It is about 2.5 hours away, and once we finally got there we couldn’t get “permission” to get onto the actual dam and get in.  We weren’t sure why, and our driver told us that they weren’t letting Indians in either, probably something to do with the recent Mumbai attacks.  So we had to view it from afar, which ended up being fine.  I just wanted to see it. I took some great photos as well.  We ended up driving around a bit to get some different views.  We stopped for chai when we first got there and talked with this shopkeeper who pulled out a book that he had pasted a bunch of photos and postcards in.  There were before and after pictures of Tehri.  It was so sad to see it; they dam had caused the relocation of over 90 villages, which translates to hundreds of thousands of people.  They were moved to “New Tehri” which he motioned was up the mountain a bit further.  Apparently when the water was clearer a few years ago you could still see bits of the city underneath the water.  One of my teachers also told me that the clock-tower from Tehri used to be visible from above through the water.  It made me sad to look at it, but it was hard not to be amazed at the magnitude of one of the world’s highest dams. 

On the way home we stopped at a famous Hindu temple, it was a 3 km hike up to it, and it was straight up, but we did it anyways.  We hadn’t eaten anything and it was raining, but it was a nice hike up and the temple at the top was not much, but still beautiful. We went from there to an Eco Park, which was again nothing special, just some trees with signs and postings encouraging everyone to love Mother Earth.

It was a relief to get out of Mussoorie, if only for a day.  I have been here for almost 5 weeks and have yet to take a weekend trip or anything, while all my friends are traveling all over.  There are going to places like Jaipur, Amritsar, and Manali.  All places I have been, and all places I will be going in a few weeks. So for now I am sticking to day trips, which are nice.  Only a few more weeks here before I am (as of now) off to Bangalore.  Internet still too slow to more pictures up...

Wednesday, July 20, 2011


I have now been here a month.  Classes are going well, mentally exhausting, but my Hindi is improving more than I had though it would.  I am now much more confident to speak with the locals than I have ever been.  It is great having other international students around as well.  I run into a Korean woman who has class before me as we are switching rooms every morning.  She speaks no English, and of course I do not speak Korean, so we converse in the only language we have in common, Hindi.  It is so fascinating to me that two people, from two very different lives are brought together by a common interest.  I think its great that we can speak to each other, and it helps us both practice our Hindi as well!   

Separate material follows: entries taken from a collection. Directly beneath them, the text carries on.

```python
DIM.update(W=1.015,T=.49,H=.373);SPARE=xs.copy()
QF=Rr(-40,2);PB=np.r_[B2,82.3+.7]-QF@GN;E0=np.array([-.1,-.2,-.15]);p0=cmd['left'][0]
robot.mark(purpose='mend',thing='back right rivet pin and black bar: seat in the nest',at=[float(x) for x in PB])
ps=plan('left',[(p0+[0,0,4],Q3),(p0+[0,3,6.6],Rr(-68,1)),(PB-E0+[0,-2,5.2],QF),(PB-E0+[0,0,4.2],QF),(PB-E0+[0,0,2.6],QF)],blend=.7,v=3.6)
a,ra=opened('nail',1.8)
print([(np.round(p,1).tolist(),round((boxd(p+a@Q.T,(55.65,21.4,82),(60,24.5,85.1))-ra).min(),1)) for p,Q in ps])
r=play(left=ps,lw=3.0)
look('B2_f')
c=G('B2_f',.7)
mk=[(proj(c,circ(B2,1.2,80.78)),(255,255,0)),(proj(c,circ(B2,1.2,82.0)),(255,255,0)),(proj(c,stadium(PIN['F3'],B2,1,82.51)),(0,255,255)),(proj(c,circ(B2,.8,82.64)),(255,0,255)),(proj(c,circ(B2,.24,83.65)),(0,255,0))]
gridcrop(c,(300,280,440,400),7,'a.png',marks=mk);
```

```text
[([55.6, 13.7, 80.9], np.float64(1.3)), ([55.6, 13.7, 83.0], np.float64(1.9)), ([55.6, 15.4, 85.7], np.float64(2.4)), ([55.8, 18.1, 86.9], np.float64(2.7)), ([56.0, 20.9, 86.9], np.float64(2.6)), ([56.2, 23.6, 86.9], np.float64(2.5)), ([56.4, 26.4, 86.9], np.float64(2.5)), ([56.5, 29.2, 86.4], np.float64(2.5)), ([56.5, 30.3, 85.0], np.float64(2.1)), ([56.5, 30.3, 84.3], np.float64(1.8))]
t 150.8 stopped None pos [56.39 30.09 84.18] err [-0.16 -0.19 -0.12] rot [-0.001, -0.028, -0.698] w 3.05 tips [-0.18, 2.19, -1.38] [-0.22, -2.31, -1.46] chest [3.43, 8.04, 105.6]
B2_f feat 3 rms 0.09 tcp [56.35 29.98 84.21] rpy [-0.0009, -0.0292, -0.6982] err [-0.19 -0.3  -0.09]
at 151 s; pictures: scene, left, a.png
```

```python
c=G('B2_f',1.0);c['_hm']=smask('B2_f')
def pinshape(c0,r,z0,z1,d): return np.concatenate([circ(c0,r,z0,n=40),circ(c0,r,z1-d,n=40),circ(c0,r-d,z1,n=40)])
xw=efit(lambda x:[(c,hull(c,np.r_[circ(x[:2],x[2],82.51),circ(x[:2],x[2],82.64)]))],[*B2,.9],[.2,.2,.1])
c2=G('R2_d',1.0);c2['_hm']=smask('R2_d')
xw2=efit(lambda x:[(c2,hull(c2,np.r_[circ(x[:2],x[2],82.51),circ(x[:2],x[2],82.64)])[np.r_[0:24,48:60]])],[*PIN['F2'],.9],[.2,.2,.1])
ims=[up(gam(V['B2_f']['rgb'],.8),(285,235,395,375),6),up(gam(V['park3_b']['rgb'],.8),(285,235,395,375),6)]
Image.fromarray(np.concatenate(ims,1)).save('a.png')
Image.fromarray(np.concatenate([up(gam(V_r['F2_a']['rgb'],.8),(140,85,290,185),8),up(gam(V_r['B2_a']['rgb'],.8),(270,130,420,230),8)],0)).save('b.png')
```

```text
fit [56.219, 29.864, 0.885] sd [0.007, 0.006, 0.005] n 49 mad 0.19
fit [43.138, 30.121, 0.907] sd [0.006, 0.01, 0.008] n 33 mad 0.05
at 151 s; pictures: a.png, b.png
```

I am sure most of you have read about the happenings in Mumbai. The most recent attack was the fourteenth big blast in the past eighteen years.  Before it, the most recent was 26/11/08.  This time, instead of hotels and Western frequented places, the blasts came from a motorcycle and a tiffin box (lunch box).   Mumbai’s vulnerability makes it an easy target, it is roughly a third the size of Delhi, but has 29,000 people per square kilometer, compared to Delhi’s 4,000 people per square kilometer.   I have read numerous accounts from newspapers and magazines, recounting the events of 13/7/11.  Each one asks the same question: “Why again Mumbai, why?” Mumbai’s citizens are “tired of living in fear,” as one citizen was quoted in India Today, and sick of the danger involved in living their everyday lives.  Even this high up in Mussoorie, locals are sick of hearing the horrific accounts of what happens in their country.  It’s sad that in a country so vibrant and full of life, religion, and culture, people live their daily lives in fear of when and where the next blast will be. 
I was planning a trip to Mumbai for mid August, but I think I will skip over and head straight to the South.  I am sure I would have been fine, now that almost all the bigger cities are on high alert, but I am going to play it safe.  I was selfishly happy to have been up here, tucked safe away in the mountains when all the commotion happened.  I am hoping to spend some time in Bangalore before my parents get here.  I want to visit some spice and tea plantations and relax a bit in a drier place after I finish the Hindi textbook. It will be my reward for completing the entire course in just two months.   For now, my daily life consists of nothing special.  My days are filled with school, walking in the bazaar, and hanging out with my other foreign friends and locals.  

Sunday, July 17, 2011

Time for an "Out of India" Experience

The monsoon has officially started.   The rain on Friday poured down harder than I have experienced in my entire life.  I had to walk to the bazaar to pick up things for a dinner party on Friday night.  I waited as long as I could for the rain to stop, but it didn’t, so I ventured out in my rainboots, umbrella and raincoat.  I was soaked after five minutes.  The rain was beating down so hard it was coming through the top of my umbrella.  I ran from shop to shop and got what I needed, and spent an hour sitting and talking with my tailor waiting for it to slow a bit.  It didn’t, so I began the half hour walk back up the mountain.  The roads are so steep that the rain was flowing down with the force of a river.  I struggled to stay standing as I forged the flowing water, but the water was so high it filled my boots and felt as though I was walking through a waterfall.  I couldn’t help but remember last summer in Rajasthan; every time it rained I ran into the streets with joy letting the water soak me from head to toe and cool me off.  This time, I couldn’t wait to get home and dry off.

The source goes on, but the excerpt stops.